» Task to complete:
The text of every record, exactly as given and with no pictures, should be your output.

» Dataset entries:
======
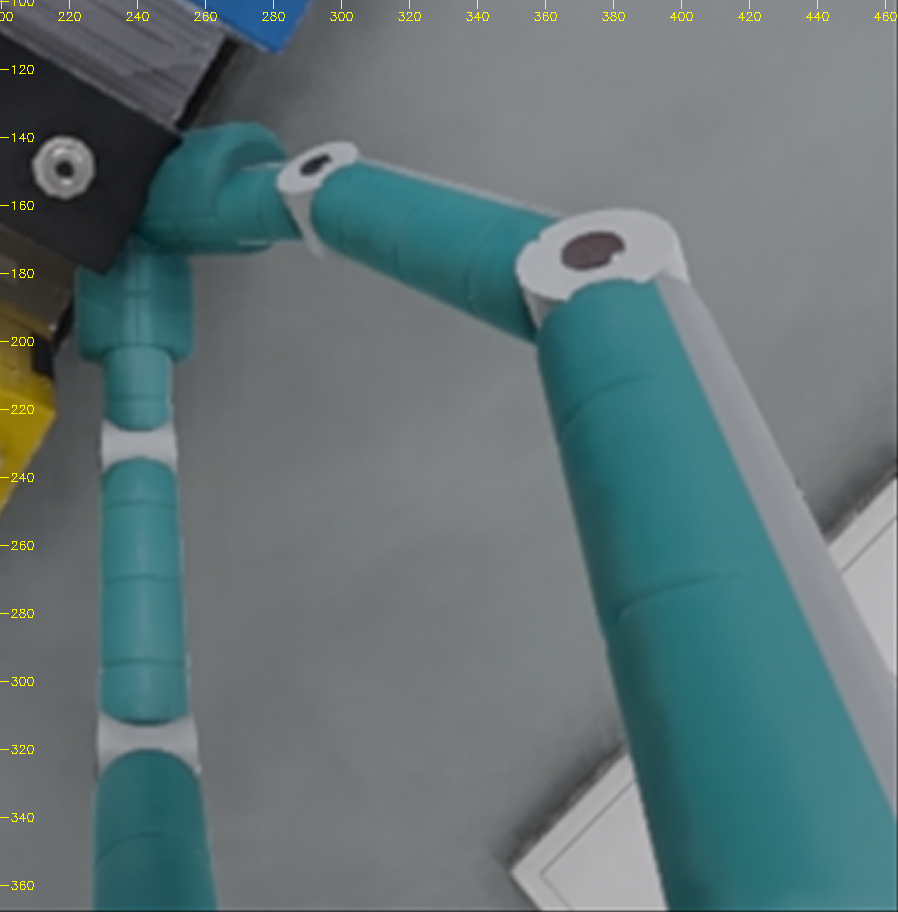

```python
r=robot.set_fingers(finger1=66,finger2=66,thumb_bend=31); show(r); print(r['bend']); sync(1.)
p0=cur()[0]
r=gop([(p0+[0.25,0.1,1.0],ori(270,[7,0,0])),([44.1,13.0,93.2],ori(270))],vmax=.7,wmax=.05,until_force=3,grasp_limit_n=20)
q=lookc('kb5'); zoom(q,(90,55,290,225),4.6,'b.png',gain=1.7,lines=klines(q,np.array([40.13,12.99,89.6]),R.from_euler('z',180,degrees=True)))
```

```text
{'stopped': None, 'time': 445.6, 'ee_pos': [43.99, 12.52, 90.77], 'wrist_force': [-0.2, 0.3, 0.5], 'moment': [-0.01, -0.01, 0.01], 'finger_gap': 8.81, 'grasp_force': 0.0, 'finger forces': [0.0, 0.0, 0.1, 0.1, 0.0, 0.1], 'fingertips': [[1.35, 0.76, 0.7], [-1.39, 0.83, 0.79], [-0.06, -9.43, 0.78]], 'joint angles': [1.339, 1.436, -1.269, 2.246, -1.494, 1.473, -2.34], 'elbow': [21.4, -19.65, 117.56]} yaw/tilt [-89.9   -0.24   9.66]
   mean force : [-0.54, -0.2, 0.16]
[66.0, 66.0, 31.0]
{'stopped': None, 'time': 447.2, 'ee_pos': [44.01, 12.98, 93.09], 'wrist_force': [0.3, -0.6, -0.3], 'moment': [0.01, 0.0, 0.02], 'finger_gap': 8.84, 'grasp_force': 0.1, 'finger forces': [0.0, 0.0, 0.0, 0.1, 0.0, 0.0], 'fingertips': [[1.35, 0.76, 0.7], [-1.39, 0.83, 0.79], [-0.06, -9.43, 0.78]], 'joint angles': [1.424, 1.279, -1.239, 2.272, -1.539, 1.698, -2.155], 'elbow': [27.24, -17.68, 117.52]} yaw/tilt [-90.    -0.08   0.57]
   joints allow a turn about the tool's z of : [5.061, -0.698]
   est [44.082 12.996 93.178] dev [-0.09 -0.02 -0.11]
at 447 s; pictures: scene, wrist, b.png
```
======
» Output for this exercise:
```python
r=robot.set_fingers(finger1=66,finger2=66,thumb_bend=31); show(r); print(r['bend']); sync(1.)
p0=cur()[0]
r=gop([(p0+[0.25,0.1,1.0],ori(270,[7,0,0])),([44.1,13.0,93.2],ori(270))],vmax=.7,wmax=.05,until_force=3,grasp_limit_n=20)
q=lookc('kb5'); zoom(q,(90,55,290,225),4.6,'b.png',gain=1.7,lines=klines(q,np.array([40.13,12.99,89.6]),R.from_euler('z',180,degrees=True)))
```

```text
{'stopped': None, 'time': 445.6, 'ee_pos': [43.99, 12.52, 90.77], 'wrist_force': [-0.2, 0.3, 0.5], 'moment': [-0.01, -0.01, 0.01], 'finger_gap': 8.81, 'grasp_force': 0.0, 'finger forces': [0.0, 0.0, 0.1, 0.1, 0.0, 0.1], 'fingertips': [[1.35, 0.76, 0.7], [-1.39, 0.83, 0.79], [-0.06, -9.43, 0.78]], 'joint angles': [1.339, 1.436, -1.269, 2.246, -1.494, 1.473, -2.34], 'elbow': [21.4, -19.65, 117.56]} yaw/tilt [-89.9   -0.24   9.66]
   mean force : [-0.54, -0.2, 0.16]
[66.0, 66.0, 31.0]
{'stopped': None, 'time': 447.2, 'ee_pos': [44.01, 12.98, 93.09], 'wrist_force': [0.3, -0.6, -0.3], 'moment': [0.01, 0.0, 0.02], 'finger_gap': 8.84, 'grasp_force': 0.1, 'finger forces': [0.0, 0.0, 0.0, 0.1, 0.0, 0.0], 'fingertips': [[1.35, 0.76, 0.7], [-1.39, 0.83, 0.79], [-0.06, -9.43, 0.78]], 'joint angles': [1.424, 1.279, -1.239, 2.272, -1.539, 1.698, -2.155], 'elbow': [27.24, -17.68, 117.52]} yaw/tilt [-90.    -0.08   0.57]
   joints allow a turn about the tool's z of : [5.061, -0.698]
   est [44.082 12.996 93.178] dev [-0.09 -0.02 -0.11]
at 447 s; pictures: scene, wrist, b.png
```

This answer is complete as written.